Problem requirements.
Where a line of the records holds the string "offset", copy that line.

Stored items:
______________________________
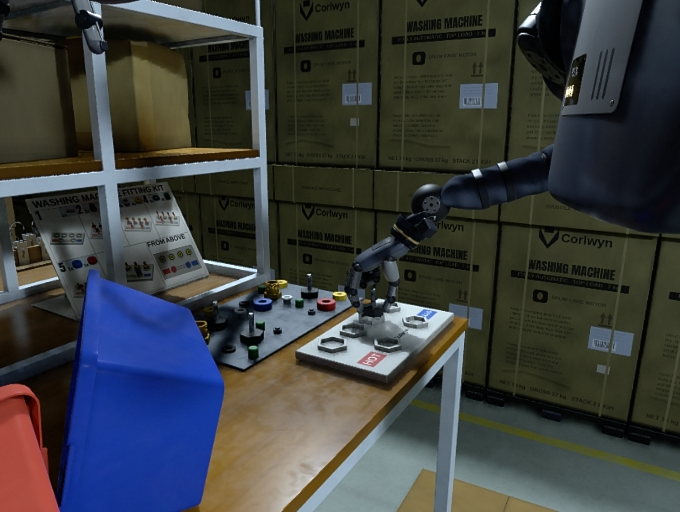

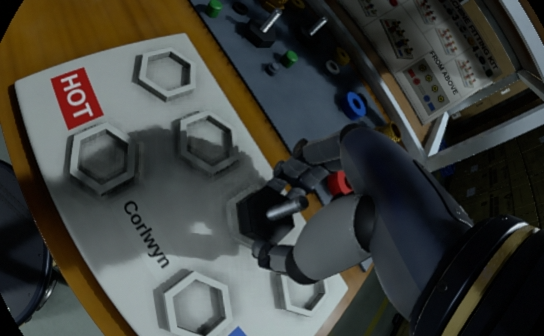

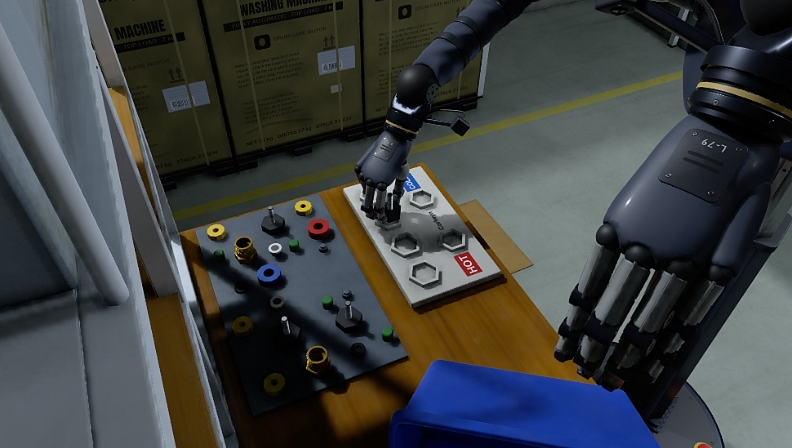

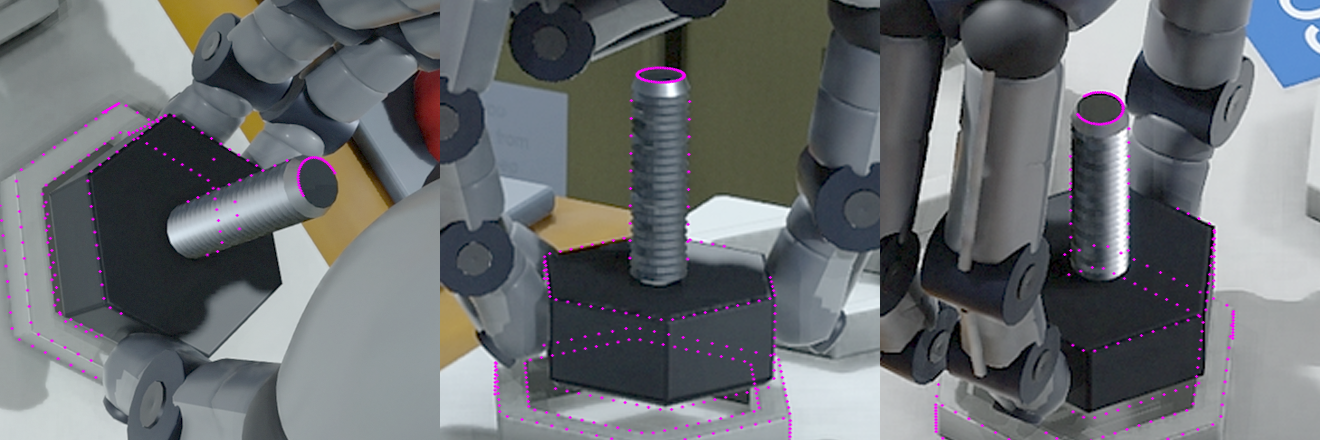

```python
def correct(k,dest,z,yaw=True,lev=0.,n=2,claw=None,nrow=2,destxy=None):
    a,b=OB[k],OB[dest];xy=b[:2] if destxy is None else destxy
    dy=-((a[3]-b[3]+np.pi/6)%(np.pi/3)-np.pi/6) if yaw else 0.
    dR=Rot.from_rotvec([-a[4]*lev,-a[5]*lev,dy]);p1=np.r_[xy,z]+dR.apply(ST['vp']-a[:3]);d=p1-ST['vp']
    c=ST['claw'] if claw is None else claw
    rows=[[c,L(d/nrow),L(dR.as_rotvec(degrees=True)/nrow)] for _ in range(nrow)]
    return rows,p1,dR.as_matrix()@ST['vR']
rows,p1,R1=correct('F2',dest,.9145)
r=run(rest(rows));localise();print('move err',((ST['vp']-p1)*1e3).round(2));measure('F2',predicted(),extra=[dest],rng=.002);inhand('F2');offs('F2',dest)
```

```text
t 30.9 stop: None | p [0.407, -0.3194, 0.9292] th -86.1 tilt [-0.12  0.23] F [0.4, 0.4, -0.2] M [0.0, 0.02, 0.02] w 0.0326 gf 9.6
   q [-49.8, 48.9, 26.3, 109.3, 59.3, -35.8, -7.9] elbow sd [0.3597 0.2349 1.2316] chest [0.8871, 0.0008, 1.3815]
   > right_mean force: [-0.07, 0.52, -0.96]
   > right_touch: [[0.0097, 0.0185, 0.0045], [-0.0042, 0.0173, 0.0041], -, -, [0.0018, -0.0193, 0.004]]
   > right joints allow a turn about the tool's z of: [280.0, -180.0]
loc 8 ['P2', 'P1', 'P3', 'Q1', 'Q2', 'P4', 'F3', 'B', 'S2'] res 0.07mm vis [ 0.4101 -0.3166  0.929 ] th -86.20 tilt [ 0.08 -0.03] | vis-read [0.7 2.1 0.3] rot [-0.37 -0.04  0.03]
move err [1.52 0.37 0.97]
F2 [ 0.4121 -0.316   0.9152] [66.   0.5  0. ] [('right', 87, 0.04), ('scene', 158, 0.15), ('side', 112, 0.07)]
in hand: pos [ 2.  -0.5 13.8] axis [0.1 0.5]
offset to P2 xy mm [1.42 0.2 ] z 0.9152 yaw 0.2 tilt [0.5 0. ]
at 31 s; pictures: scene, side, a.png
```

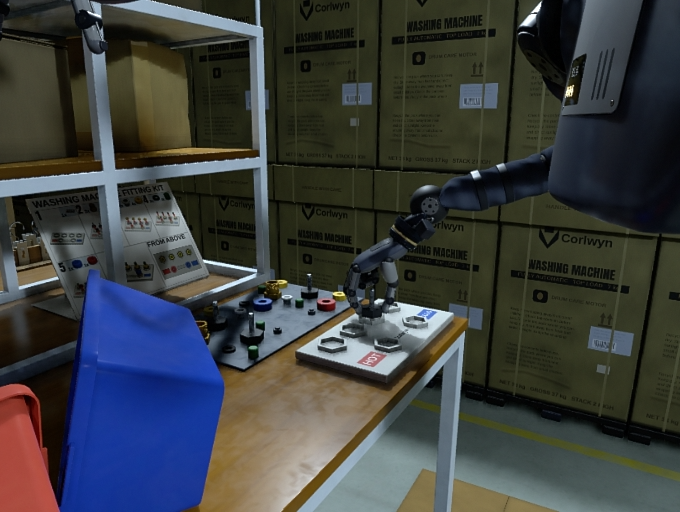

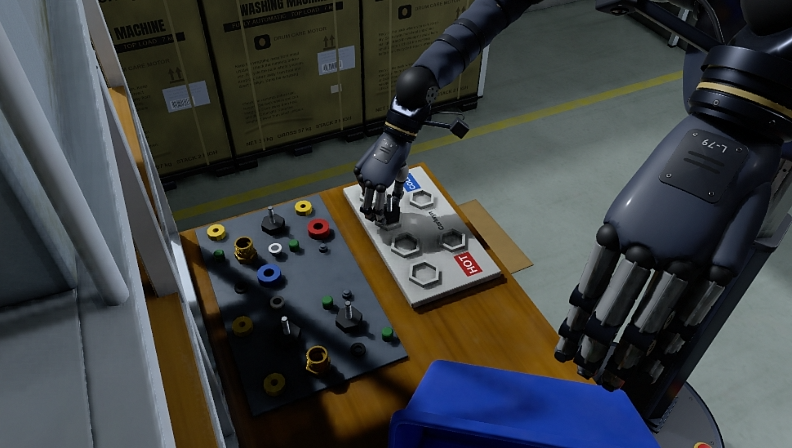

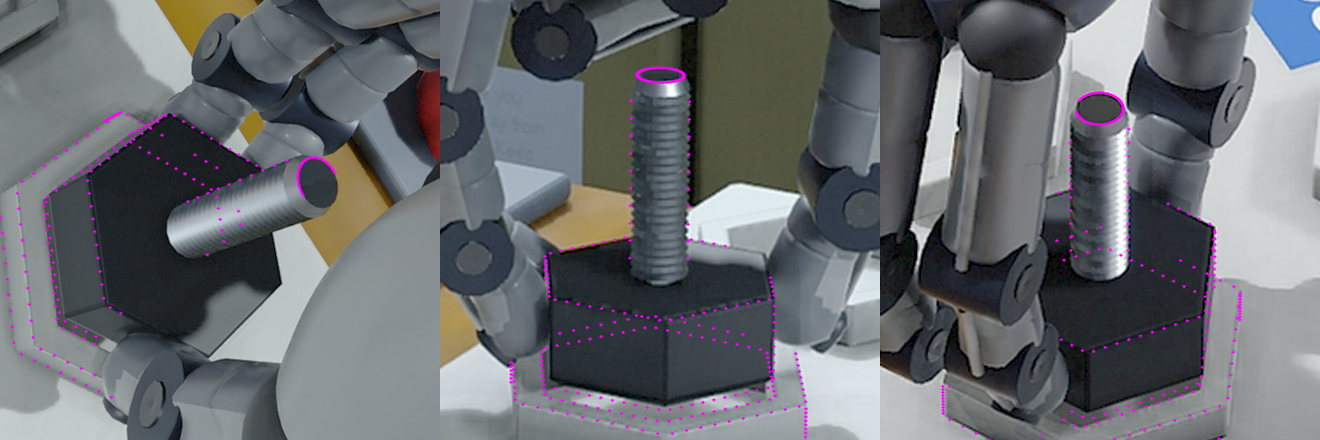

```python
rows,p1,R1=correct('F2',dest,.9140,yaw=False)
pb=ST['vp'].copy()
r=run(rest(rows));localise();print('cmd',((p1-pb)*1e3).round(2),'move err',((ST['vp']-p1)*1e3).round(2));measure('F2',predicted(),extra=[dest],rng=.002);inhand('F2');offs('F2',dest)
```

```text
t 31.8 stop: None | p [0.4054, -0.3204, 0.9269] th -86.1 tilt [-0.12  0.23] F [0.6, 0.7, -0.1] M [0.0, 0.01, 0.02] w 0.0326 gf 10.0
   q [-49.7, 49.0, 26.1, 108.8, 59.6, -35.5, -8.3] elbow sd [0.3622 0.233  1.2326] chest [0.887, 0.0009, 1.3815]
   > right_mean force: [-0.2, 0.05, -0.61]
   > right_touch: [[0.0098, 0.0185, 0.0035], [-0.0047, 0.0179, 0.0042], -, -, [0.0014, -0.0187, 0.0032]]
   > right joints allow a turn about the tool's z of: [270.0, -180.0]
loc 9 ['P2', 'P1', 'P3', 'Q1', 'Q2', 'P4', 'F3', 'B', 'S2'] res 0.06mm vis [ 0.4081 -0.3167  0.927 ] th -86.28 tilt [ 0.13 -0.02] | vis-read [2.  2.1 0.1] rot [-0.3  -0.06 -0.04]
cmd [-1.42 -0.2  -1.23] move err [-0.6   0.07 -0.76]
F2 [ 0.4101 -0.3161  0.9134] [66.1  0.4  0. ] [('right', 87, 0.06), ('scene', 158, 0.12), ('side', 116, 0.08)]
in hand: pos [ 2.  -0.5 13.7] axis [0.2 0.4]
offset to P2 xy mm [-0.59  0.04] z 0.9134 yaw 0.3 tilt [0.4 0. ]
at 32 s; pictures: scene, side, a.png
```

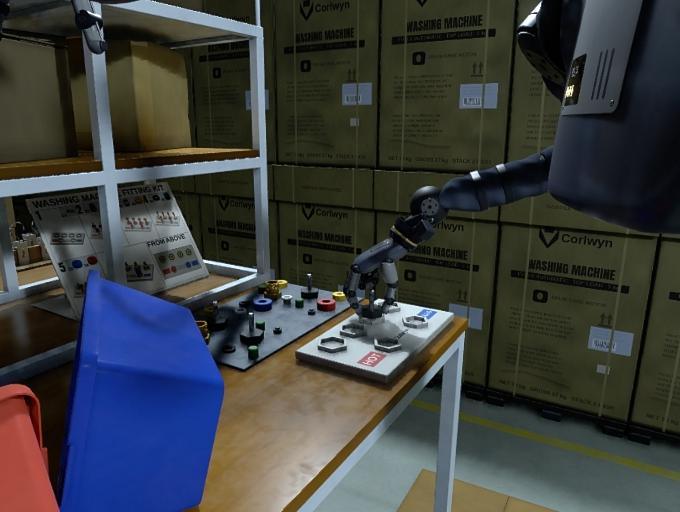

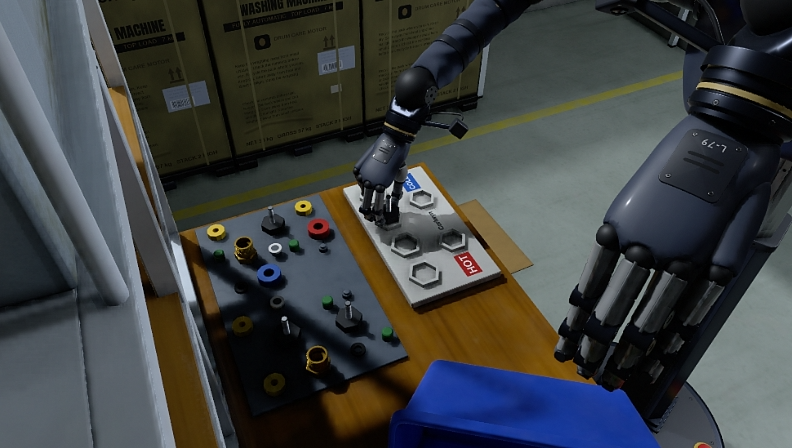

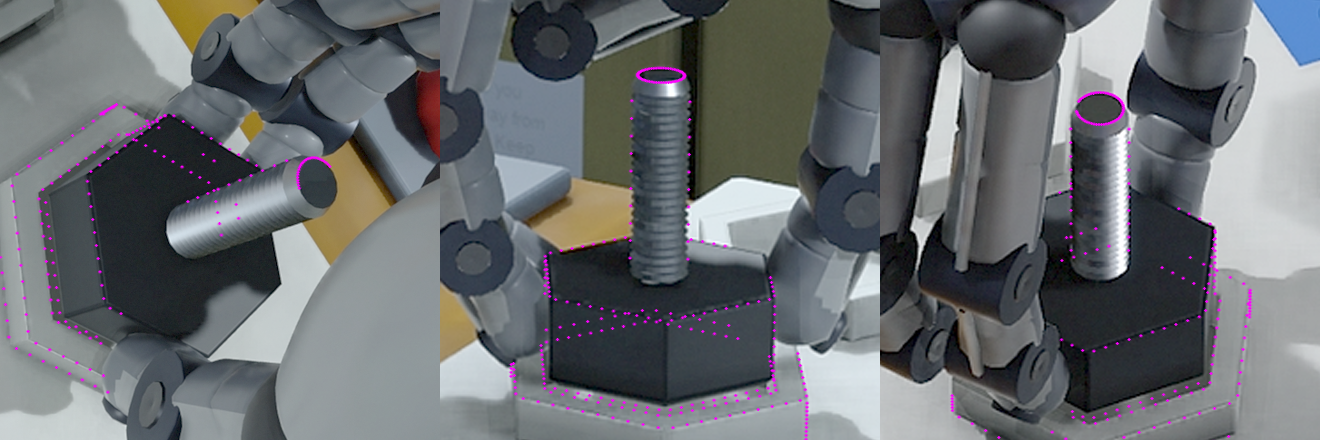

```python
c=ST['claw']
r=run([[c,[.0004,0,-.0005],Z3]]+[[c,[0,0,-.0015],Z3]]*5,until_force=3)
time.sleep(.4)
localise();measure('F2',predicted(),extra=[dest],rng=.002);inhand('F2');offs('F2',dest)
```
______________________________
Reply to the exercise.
offset to P2 xy mm [1.42 0.2 ] z 0.9152 yaw 0.2 tilt [0.5 0. ]
offset to P2 xy mm [-0.59  0.04] z 0.9134 yaw 0.3 tilt [0.4 0. ]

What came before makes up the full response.